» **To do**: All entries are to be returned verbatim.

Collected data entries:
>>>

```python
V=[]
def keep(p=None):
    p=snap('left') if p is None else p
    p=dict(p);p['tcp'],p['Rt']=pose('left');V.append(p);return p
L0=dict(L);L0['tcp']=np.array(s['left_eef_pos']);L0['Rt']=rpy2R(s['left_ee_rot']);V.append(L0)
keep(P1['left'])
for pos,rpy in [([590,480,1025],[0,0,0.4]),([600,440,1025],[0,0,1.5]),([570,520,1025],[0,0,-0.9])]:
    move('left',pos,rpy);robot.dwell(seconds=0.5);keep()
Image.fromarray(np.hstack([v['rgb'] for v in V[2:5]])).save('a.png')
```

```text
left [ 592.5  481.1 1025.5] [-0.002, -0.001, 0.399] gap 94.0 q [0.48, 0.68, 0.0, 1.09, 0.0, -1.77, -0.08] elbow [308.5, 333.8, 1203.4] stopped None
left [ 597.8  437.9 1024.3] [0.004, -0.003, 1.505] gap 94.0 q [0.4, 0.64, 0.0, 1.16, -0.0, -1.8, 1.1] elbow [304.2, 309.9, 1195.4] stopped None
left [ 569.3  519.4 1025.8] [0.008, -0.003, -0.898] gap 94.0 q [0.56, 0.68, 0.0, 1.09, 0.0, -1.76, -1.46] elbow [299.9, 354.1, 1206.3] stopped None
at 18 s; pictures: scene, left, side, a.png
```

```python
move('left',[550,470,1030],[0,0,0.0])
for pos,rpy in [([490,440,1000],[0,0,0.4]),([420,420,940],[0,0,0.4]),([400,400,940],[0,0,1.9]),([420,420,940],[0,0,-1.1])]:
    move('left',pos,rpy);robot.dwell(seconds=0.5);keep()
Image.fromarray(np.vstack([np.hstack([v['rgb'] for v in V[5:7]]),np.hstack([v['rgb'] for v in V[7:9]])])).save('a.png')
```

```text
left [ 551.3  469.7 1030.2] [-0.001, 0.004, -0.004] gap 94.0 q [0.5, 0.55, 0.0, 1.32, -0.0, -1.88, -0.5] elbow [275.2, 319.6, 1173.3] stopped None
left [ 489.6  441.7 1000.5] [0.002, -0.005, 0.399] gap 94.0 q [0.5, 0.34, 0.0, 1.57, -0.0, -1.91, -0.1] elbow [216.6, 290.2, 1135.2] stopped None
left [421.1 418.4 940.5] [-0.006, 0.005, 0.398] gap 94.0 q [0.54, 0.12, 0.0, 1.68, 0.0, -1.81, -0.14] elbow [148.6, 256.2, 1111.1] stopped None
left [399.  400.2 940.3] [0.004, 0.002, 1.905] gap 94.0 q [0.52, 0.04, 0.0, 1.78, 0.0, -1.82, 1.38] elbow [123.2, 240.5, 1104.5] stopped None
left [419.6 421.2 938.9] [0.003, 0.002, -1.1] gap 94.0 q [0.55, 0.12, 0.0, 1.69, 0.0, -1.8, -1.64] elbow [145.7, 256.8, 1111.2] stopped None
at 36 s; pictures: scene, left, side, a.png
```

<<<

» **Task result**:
```python
V=[]
def keep(p=None):
    p=snap('left') if p is None else p
    p=dict(p);p['tcp'],p['Rt']=pose('left');V.append(p);return p
L0=dict(L);L0['tcp']=np.array(s['left_eef_pos']);L0['Rt']=rpy2R(s['left_ee_rot']);V.append(L0)
keep(P1['left'])
for pos,rpy in [([590,480,1025],[0,0,0.4]),([600,440,1025],[0,0,1.5]),([570,520,1025],[0,0,-0.9])]:
    move('left',pos,rpy);robot.dwell(seconds=0.5);keep()
Image.fromarray(np.hstack([v['rgb'] for v in V[2:5]])).save('a.png')
```

```text
left [ 592.5  481.1 1025.5] [-0.002, -0.001, 0.399] gap 94.0 q [0.48, 0.68, 0.0, 1.09, 0.0, -1.77, -0.08] elbow [308.5, 333.8, 1203.4] stopped None
left [ 597.8  437.9 1024.3] [0.004, -0.003, 1.505] gap 94.0 q [0.4, 0.64, 0.0, 1.16, -0.0, -1.8, 1.1] elbow [304.2, 309.9, 1195.4] stopped None
left [ 569.3  519.4 1025.8] [0.008, -0.003, -0.898] gap 94.0 q [0.56, 0.68, 0.0, 1.09, 0.0, -1.76, -1.46] elbow [299.9, 354.1, 1206.3] stopped None
at 18 s; pictures: scene, left, side, a.png
```

```python
move('left',[550,470,1030],[0,0,0.0])
for pos,rpy in [([490,440,1000],[0,0,0.4]),([420,420,940],[0,0,0.4]),([400,400,940],[0,0,1.9]),([420,420,940],[0,0,-1.1])]:
    move('left',pos,rpy);robot.dwell(seconds=0.5);keep()
Image.fromarray(np.vstack([np.hstack([v['rgb'] for v in V[5:7]]),np.hstack([v['rgb'] for v in V[7:9]])])).save('a.png')
```

```text
left [ 551.3  469.7 1030.2] [-0.001, 0.004, -0.004] gap 94.0 q [0.5, 0.55, 0.0, 1.32, -0.0, -1.88, -0.5] elbow [275.2, 319.6, 1173.3] stopped None
left [ 489.6  441.7 1000.5] [0.002, -0.005, 0.399] gap 94.0 q [0.5, 0.34, 0.0, 1.57, -0.0, -1.91, -0.1] elbow [216.6, 290.2, 1135.2] stopped None
left [421.1 418.4 940.5] [-0.006, 0.005, 0.398] gap 94.0 q [0.54, 0.12, 0.0, 1.68, 0.0, -1.81, -0.14] elbow [148.6, 256.2, 1111.1] stopped None
left [399.  400.2 940.3] [0.004, 0.002, 1.905] gap 94.0 q [0.52, 0.04, 0.0, 1.78, 0.0, -1.82, 1.38] elbow [123.2, 240.5, 1104.5] stopped None
left [419.6 421.2 938.9] [0.003, 0.002, -1.1] gap 94.0 q [0.55, 0.12, 0.0, 1.69, 0.0, -1.8, -1.64] elbow [145.7, 256.8, 1111.2] stopped None
at 36 s; pictures: scene, left, side, a.png
```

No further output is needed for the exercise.